Look, most people woke up Thursday probably expecting another tech-led rally. Maybe Nvidia does something, maybe the AI trade keeps running, whatever. Normal stuff.
That’s not what happened.
Instead the boring stocks — and I mean that in the nicest way possible — completely took over. Banks. Hospital companies. The place where you buy your cereal. Those guys had a genuinely great day while the chip stocks and AI names mostly just… sat there.
The Dow Jumped 874 Points. That’s a Record.
Dow Jones closed at 51,561.93 on Thursday. Up 874 points, which works out to about 1.7% in a single session. Fresh all-time high.
S&P 500 was up too but only barely — 0.4%. Nasdaq actually went negative, dropped 0.1%. So this wasn’t one of those tides-lifting-all-boats situations. It was really specific. Certain stocks flew, certain stocks didn’t, and the line between them was pretty clear.

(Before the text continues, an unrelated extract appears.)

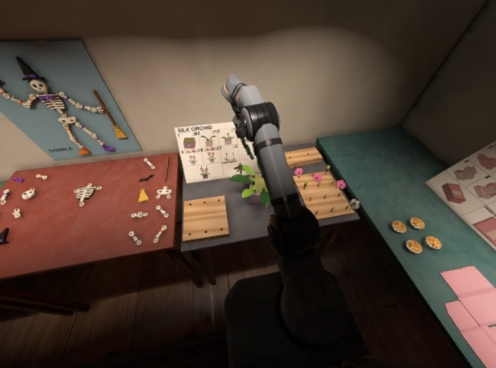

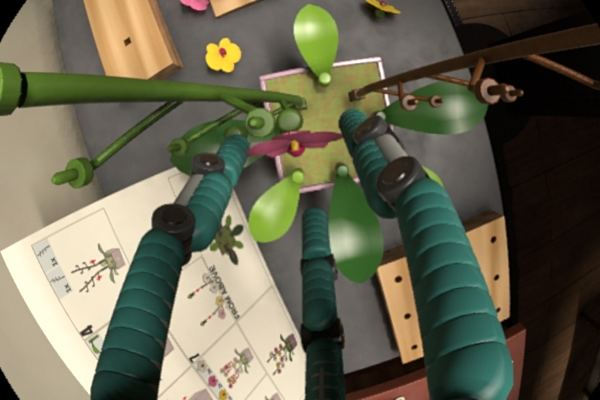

UnitedHealth Was Up 5%. JPMorgan Up 3%. Yes Really.
Not Nvidia. Not AMD. Not any company with “AI” somewhere in its press releases.
UnitedHealth Group — a health insurance company — led the entire Dow with a gain of more than 5%. JPMorgan Chase, a bank, added 3%. Walmart tacked on close to 1%.
These are not exciting companies to talk about. Nobody’s posting about UnitedHealth on Reddit. But they moved, and they moved hard, and the reason they moved connects directly to what happened with Broadcom.
Broadcom Missed and the Whole Chip Sector Felt It
Broadcom put out earnings. Revenue missed what analysts were expecting. Stock fell more than 12% which is a brutal single-day drop for a company that size.
And when something like that happens, traders who own other chip stocks get edgy. They’re not waiting around to find out if the next earnings report is also disappointing. They sell, lock in their gains, and move the money somewhere that feels safer right now. Value stocks, basically.
That’s what rotation means when you strip away the finance jargon. Money didn’t leave the market. It just moved neighbourhoods.
Friday’s Jobs Number Is What Everyone’s Actually Nervous About
Thursday’s rally was real but by the time overnight futures opened, things got cautious again. S&P 500 futures slid a bit. The vibe shifted.
Because Friday is jobs report day.
Economists think May added around 80,000 jobs. April had 115,000 so that’s a meaningful drop if the estimate holds. Unemployment rate probably stays at 4.3%.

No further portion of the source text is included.